Photo: © Christophe Neff 19.09.2025
Christophe Neff, Grünstadt August/September 2025
[1] Siehe : „ Der Soldat des Kinos – Ehrenlöwe für Werner Herzog, Karsten Umlauf diskutiert mit Dr. Kristina Jaspers, Kuratorin, Deutsche Kinemathek Berlin, Rüdiger Suchsland, Filmkritiker Prof. Dr. Marcus Stiglegger, Filmwissenschaftler. Forum, Sendung vom 28.08.2025
[2] Siehe u.a. « De Schramberg à Paris en vélo – souvenirs de ma première rencontre avec « Notre – Dame de Paris » sowie « Mit Thomas E. Schmidt die Bundesrepublik der Babyboomer bereisen »
[3] Siehe u.a. „Ein persönlicher Rückblick auf sechzig Jahre Élysée-Vertrag“und « Blognotice 22.01.2013: pensées personnelles franco-allemandes sur le cinquantième anniversaire du Traité de l’Elysée »

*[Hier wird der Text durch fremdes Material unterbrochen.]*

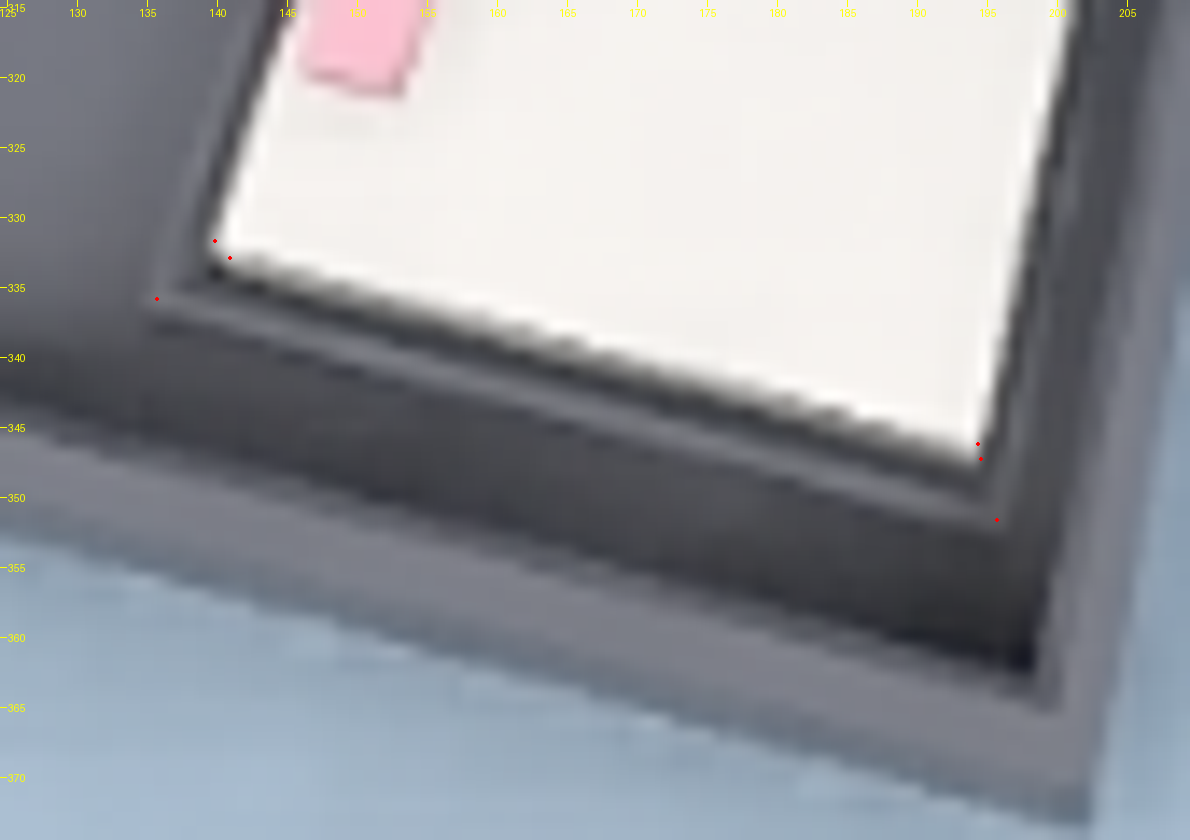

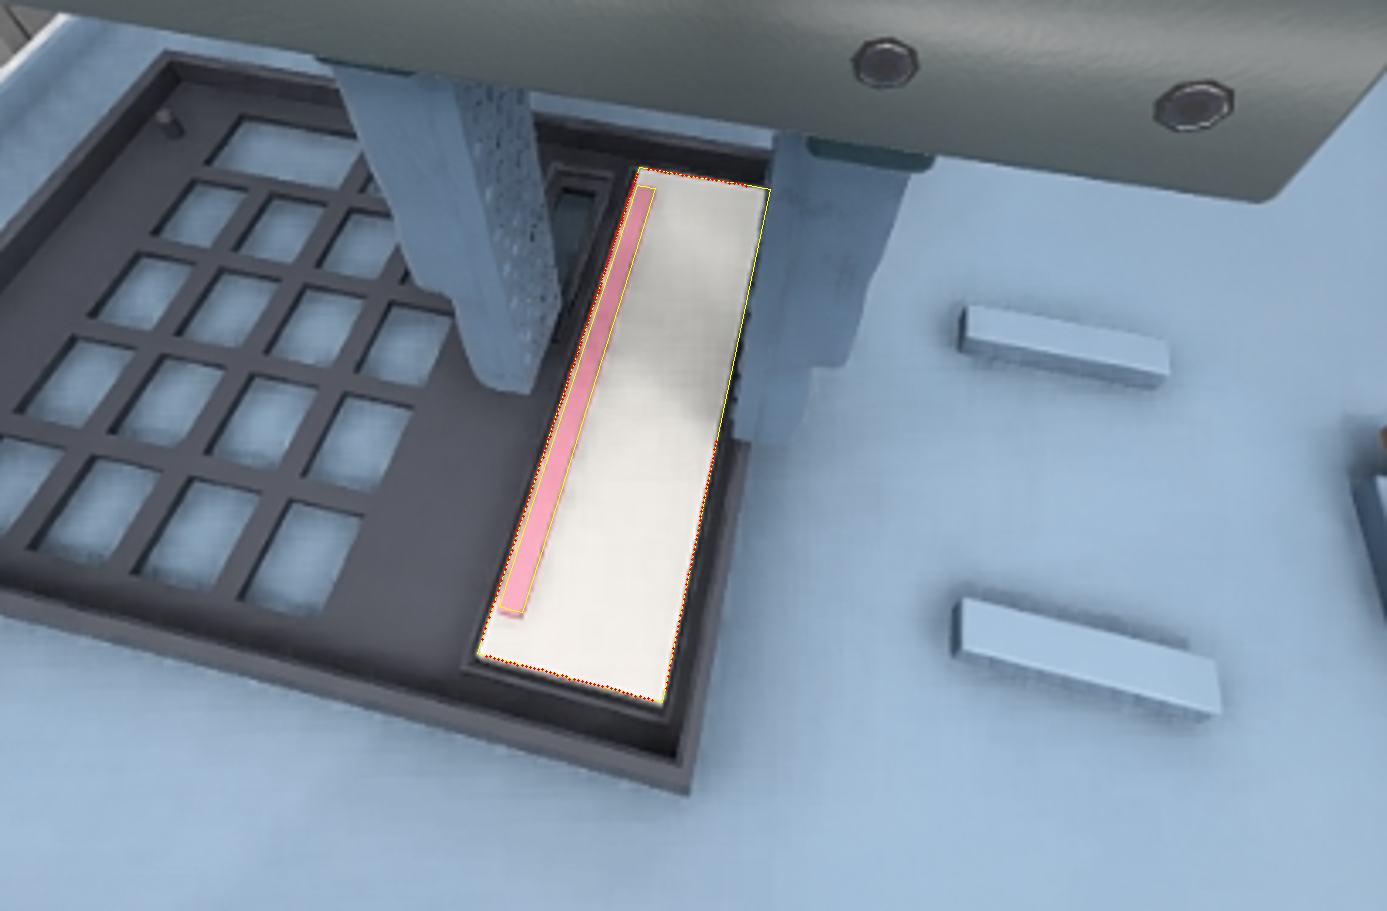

[4] Siehe u.a. „Das Pfrimmhügelland: Von Weinbergen, Windrädern und Bauernkriegen: Eine Landschaft im Wandel – eine persönliche Blognotiz“
[5] Zum geplanten Windpark Dirmstein siehe u.a. „Windpark Dirmstein – Ein Projekt von BayWa r.e.“ (Webpräsenz des Projektbetreibers)
[6] « Launching Area Quirnheim » dazu u.a. mehr in „Quirnheim – ehem. Atomwaffenstandort, Deutschland“ in Webpräsenz Atomwaffen A – Z.
[7] Le Monde « Séries d’été, Isabelle Adjani, célèbre inconnue – Malgré ses quarante-cinq films, ses quinze pièces de théâtre et ses cinq Césars, la star du cinéma français reste une énigme. » Samuel Blumenfeld, August 2025.